Block picked up his red phone. “What do you want, Zhang?”
Zhang said in perfect American English, “We wish to cease hostilities.”
“I’m sure you do,” Block said. “You saw that we can destroy our own missiles. Which means we can destroy yours too.”
Zhang continued, “We suggest an immediate, verifiable cease-fire.”
“Lucky for you, President Sachs agrees. But she wants a long-term, verifiable treaty we’ll work out later.”
“Agreed.” Zhang said. “Over.”
Before Zhang cut off, Block caught several more words in Mandarin that he didn’t understand. He hung up and looked at his senior controller, who was fluent in Mandarin.
“Tough broad,” he translated. “But what can we do?”
“You got that right,” Block said. “Tell her we’ve got teams from Grand Forks on the way to her with medical attention.”
But his senior controller said, “She’s not responding anymore, sir.”
J
ennifer came to a half hour later, struggling as the Green Beret on top of her forced her against the floor caddyshack, one hand grabbing her hair and
snapping her head back, the other pawing at her breasts.

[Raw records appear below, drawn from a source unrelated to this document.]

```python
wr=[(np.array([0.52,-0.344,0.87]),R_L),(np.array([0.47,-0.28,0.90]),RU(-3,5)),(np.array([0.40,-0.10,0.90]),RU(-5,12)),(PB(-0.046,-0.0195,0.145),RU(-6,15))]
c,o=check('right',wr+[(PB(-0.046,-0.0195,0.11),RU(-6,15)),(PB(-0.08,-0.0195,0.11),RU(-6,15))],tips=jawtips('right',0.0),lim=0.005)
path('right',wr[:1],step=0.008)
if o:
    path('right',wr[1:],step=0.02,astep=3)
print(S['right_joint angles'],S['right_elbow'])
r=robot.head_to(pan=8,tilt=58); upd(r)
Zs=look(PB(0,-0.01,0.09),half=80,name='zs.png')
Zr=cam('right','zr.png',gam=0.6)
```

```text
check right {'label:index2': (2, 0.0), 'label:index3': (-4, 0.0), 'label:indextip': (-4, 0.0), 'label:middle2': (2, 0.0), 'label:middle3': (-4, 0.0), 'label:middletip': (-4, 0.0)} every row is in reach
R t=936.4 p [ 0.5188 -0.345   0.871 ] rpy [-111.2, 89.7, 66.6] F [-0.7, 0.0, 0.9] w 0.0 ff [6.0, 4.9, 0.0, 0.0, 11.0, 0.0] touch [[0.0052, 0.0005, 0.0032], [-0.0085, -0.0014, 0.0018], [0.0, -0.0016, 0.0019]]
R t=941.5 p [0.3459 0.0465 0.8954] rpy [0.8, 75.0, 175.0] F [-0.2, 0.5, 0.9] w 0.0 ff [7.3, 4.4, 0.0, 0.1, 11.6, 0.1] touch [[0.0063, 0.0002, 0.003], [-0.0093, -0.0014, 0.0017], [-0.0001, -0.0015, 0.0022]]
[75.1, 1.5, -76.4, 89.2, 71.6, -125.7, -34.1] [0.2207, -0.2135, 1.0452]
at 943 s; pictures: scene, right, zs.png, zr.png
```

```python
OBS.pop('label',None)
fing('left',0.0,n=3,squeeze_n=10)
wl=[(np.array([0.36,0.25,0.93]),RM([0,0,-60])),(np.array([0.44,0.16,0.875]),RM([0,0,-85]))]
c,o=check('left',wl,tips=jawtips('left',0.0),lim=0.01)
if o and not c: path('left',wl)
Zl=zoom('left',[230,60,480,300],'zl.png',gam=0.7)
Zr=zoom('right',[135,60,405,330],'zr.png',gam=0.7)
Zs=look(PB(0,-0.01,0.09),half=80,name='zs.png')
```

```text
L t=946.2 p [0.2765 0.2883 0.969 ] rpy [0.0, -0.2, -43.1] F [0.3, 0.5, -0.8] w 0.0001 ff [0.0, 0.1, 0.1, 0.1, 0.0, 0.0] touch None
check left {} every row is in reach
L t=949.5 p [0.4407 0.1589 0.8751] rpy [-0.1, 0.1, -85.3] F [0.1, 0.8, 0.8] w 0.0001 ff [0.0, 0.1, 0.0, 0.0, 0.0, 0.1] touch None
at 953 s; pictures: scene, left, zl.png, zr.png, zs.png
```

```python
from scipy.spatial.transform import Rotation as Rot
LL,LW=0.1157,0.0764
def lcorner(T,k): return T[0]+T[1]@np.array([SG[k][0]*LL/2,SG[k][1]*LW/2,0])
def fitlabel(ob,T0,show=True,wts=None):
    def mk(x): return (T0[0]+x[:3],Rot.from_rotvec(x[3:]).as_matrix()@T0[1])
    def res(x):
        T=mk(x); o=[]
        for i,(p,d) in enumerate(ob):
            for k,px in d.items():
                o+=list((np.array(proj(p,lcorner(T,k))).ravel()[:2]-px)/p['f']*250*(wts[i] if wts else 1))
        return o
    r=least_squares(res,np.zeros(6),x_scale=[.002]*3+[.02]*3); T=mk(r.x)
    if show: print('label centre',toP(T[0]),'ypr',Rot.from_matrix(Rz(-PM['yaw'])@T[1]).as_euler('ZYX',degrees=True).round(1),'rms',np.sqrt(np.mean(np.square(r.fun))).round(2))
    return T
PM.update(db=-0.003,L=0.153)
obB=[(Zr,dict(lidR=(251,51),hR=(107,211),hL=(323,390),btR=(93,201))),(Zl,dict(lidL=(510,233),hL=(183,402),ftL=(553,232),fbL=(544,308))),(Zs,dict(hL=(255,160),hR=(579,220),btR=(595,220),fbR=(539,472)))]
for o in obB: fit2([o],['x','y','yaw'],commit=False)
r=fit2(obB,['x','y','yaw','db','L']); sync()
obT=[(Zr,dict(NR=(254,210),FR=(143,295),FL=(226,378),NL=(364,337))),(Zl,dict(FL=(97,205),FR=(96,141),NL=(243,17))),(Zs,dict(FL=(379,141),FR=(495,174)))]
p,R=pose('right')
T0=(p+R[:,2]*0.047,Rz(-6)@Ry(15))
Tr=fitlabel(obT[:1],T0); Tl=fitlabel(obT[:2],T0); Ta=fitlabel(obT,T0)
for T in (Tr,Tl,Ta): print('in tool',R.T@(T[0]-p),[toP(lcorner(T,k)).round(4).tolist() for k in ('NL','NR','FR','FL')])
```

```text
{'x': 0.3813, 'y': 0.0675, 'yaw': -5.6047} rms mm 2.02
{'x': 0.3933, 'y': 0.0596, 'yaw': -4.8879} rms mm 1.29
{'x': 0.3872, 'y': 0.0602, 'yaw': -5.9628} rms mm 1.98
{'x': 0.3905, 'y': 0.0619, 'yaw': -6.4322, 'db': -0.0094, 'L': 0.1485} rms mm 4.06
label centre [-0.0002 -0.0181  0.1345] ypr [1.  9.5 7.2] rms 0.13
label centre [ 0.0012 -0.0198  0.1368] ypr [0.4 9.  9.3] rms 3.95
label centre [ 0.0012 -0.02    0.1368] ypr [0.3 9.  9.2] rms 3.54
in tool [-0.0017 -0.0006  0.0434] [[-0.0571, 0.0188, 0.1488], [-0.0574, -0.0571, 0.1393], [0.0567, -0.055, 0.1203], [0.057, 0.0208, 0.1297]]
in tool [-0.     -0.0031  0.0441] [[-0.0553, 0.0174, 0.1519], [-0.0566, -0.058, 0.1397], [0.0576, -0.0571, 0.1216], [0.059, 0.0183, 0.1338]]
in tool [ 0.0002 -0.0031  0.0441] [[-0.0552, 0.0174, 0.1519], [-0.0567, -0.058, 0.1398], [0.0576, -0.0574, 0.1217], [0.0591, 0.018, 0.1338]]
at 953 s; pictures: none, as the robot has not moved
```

Her clothes were still on, nothing open so far, thank God. This drunken perv had only dry humped so far, but his grinding repulsed her like nothing before in her life.
“This isn’t frickin’ Afghanistan!” she screamed, kneeing him in the groin. “You can’t just rape girls!”
He bellowed in pain but didn’t let go of her, pulling her tighter until she winced in pain. “Oh, I’m going to like you,” he told her, forcing his mouth on hers.
She reached for his empty Sam Adams bottle on the floor beside them. Her fingers fumbled, then grasped one by the neck but couldn’t get a firm hold. She was about to lose it as he shifted on her.
She grimaced, then slipped her tongue into his mouth and he came alive. She used the moment to grab the bottle and club him across the side of his head.
“Bitch!” he cried out, staggering to the side as she hit him again, sending him face down on the floor.
“Believe it, asshole!” She kicked him out of the way, the rage in her so strong that this time instead of opening the front door, she just kicked it open with little difficulty and ran out to blazing lights and guns and froze.
A dark, thin figure emerged from the lights, like one of those aliens from the movies.
“Jennifer, I’m Sergeant Wanda Randolph of the United States Capitol Police. Your mother sent me to help you.”